Purpose-Based Explanations – How Deeply Ingrained Are They?
March 8, 2009
It is well known that children favor teleological (purpose-based) explanations for a variety of phenomena. It may be cute to see a child thinking that rocks were made to break or icebergs exist for polar bears; however, it is assumed that adults should outgrow such explanations. The question is: Do They? How ingrained are these ideas? Do such unscientific beliefs explain the wide prevalence of belief in Creation or Intelligent Design or even religion in general? While we certainly don’t know all the answers, a recent study by Kelemen and Rosset sheds some light on the subject (The Human Function Compunction: Teleological explanation in adults. 2009. Cognition 111:138-143, article kindly supplied by the author).
The authors conducted 2 studies. The first divided 121 students into 3 groups (fast speed, moderate speed, unspeeded) and asked them to read a question and then determine whether the explanation was good (correct) or bad (incorrect). Some of these questions were:
Earthworms tunnel underground to aerate the soil
Mites live on skin to consume dead skin cells
Mosses form around rocks to stop soil erosion
Finches diversified in order to survive
Germs mutate to become drug resistant
Parasites multiply to infect the host
The sun makes light so that plants can photosynthesize
Water condenses to moisten the air
Molecules fuse in order to create matter
etc.
As you can see these questions attribute purpose-based (teleological) explanations for natural phenomena. For example, while earthworms evolved to live in the soil and they do provide aeration to the soil, that is not why they tunnel. And while plants do use the sun to photosynthesize, that is not why the sun makes light.
The results for the first study were very interesting. In the authors own words: “When processing is limited by speeded conditions, adults are more likely to endorse scientifically unwarranted teleological explanations of natural phenomena”. In other words, adults, like children, sought purposeful explanations in natural events.
In order to determine whether such explanations were influenced by scientific training or religious beliefs a second study was done with 109 students who were tested on scientific knowledge and asked questions about their religious beliefs.
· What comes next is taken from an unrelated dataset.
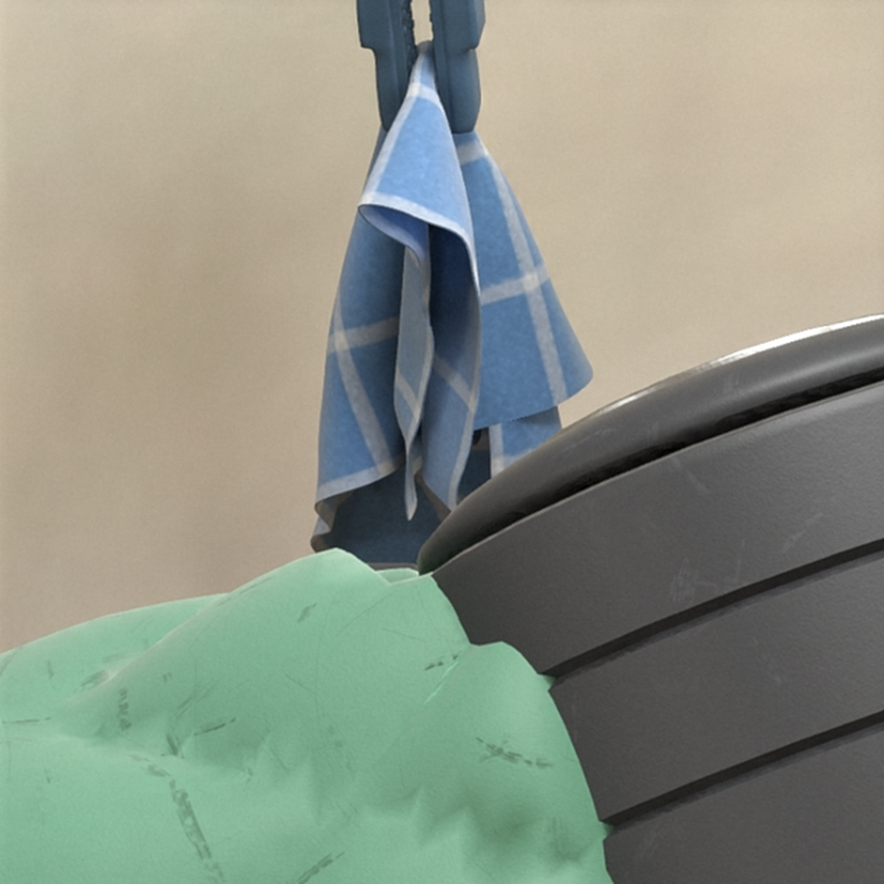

These results showed that “even after completing multiple college level science courses, adults possess scientifically unwarranted teleological explanations of natural phenomena” and this did not correlate with belief in God. In other words, adults have a strong tendency to see purpose where there is no purpose. While this study did not find a correlation with belief in God, one can’t help but wonder if it isn’t a person’s current belief system that causes teleological explanations, but rather the beliefs taught while in childhood? I belief that such a follow-up study would prove interesting.
Of course the Christian might make the case that Paul made: “For since the creation of the world His invisible attributes, His eternal power and divine nature, have been clearly seen, being understood through what has been made, so that they are without excuse” (Rom 1: 19-21, NASB). These innate beliefs are there because God placed them there. The more likely explanation is that Paul believed this because we are purpose-seeking animals. It is how we evolved. We want to know why and since we are purpose-driven animals, we make the mistake of attributing purpose to natural events that have no directing purpose.
What is becoming evident is that this tendency runs deep and is not easily replaced. This has implications for scientific education and even for “winning” the battle against non-scientific ideas such as Intelligent Design.